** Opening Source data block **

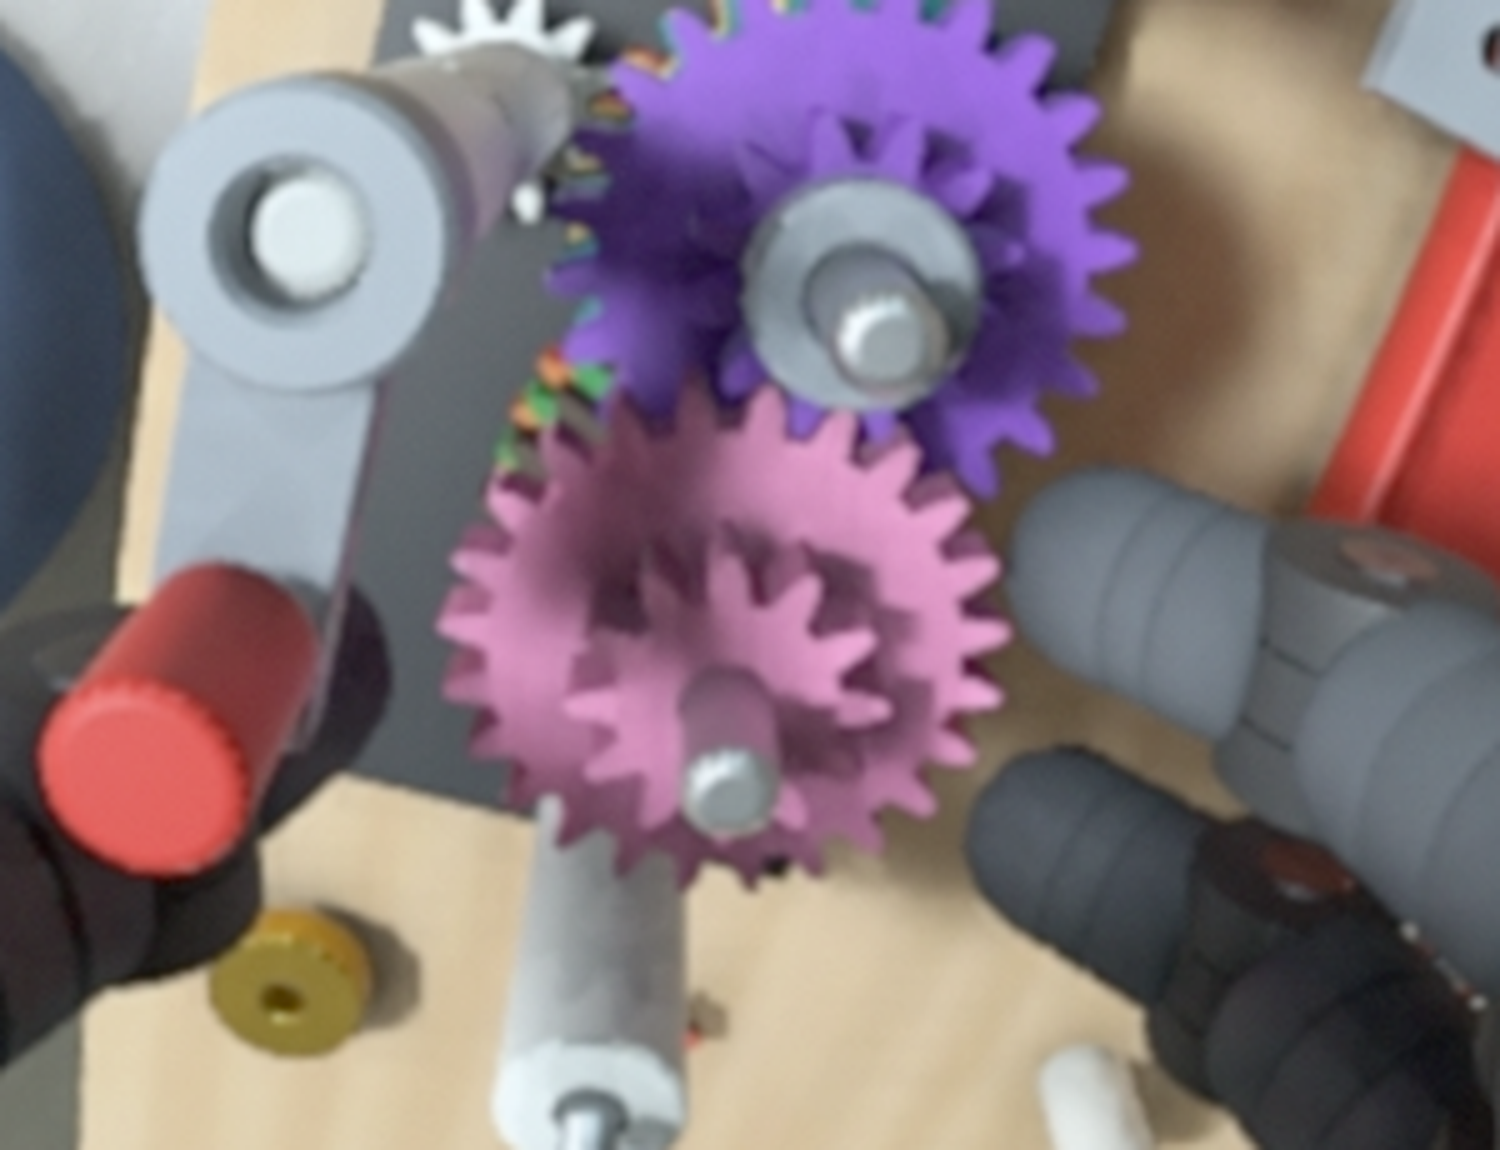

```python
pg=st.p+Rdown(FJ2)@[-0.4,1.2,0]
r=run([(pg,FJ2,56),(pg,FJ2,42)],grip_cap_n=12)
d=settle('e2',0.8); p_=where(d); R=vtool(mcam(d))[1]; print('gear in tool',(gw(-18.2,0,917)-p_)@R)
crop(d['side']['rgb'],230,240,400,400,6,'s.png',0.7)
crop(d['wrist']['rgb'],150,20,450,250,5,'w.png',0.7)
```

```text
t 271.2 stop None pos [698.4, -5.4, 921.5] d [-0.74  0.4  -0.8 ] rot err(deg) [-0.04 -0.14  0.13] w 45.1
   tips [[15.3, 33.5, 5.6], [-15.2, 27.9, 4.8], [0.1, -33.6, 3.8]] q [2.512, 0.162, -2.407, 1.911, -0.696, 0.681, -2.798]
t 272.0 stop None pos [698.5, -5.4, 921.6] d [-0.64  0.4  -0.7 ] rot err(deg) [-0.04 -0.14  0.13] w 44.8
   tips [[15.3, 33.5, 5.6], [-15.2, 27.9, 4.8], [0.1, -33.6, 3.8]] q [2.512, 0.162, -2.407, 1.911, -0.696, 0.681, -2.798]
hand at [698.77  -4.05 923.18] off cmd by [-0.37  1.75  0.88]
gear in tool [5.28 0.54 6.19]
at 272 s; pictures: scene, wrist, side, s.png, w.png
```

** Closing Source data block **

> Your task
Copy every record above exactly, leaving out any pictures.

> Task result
```python
pg=st.p+Rdown(FJ2)@[-0.4,1.2,0]
r=run([(pg,FJ2,56),(pg,FJ2,42)],grip_cap_n=12)
d=settle('e2',0.8); p_=where(d); R=vtool(mcam(d))[1]; print('gear in tool',(gw(-18.2,0,917)-p_)@R)
crop(d['side']['rgb'],230,240,400,400,6,'s.png',0.7)
crop(d['wrist']['rgb'],150,20,450,250,5,'w.png',0.7)
```

```text
t 271.2 stop None pos [698.4, -5.4, 921.5] d [-0.74  0.4  -0.8 ] rot err(deg) [-0.04 -0.14  0.13] w 45.1
   tips [[15.3, 33.5, 5.6], [-15.2, 27.9, 4.8], [0.1, -33.6, 3.8]] q [2.512, 0.162, -2.407, 1.911, -0.696, 0.681, -2.798]
t 272.0 stop None pos [698.5, -5.4, 921.6] d [-0.64  0.4  -0.7 ] rot err(deg) [-0.04 -0.14  0.13] w 44.8
   tips [[15.3, 33.5, 5.6], [-15.2, 27.9, 4.8], [0.1, -33.6, 3.8]] q [2.512, 0.162, -2.407, 1.911, -0.696, 0.681, -2.798]
hand at [698.77  -4.05 923.18] off cmd by [-0.37  1.75  0.88]
gear in tool [5.28 0.54 6.19]
at 272 s; pictures: scene, wrist, side, s.png, w.png
```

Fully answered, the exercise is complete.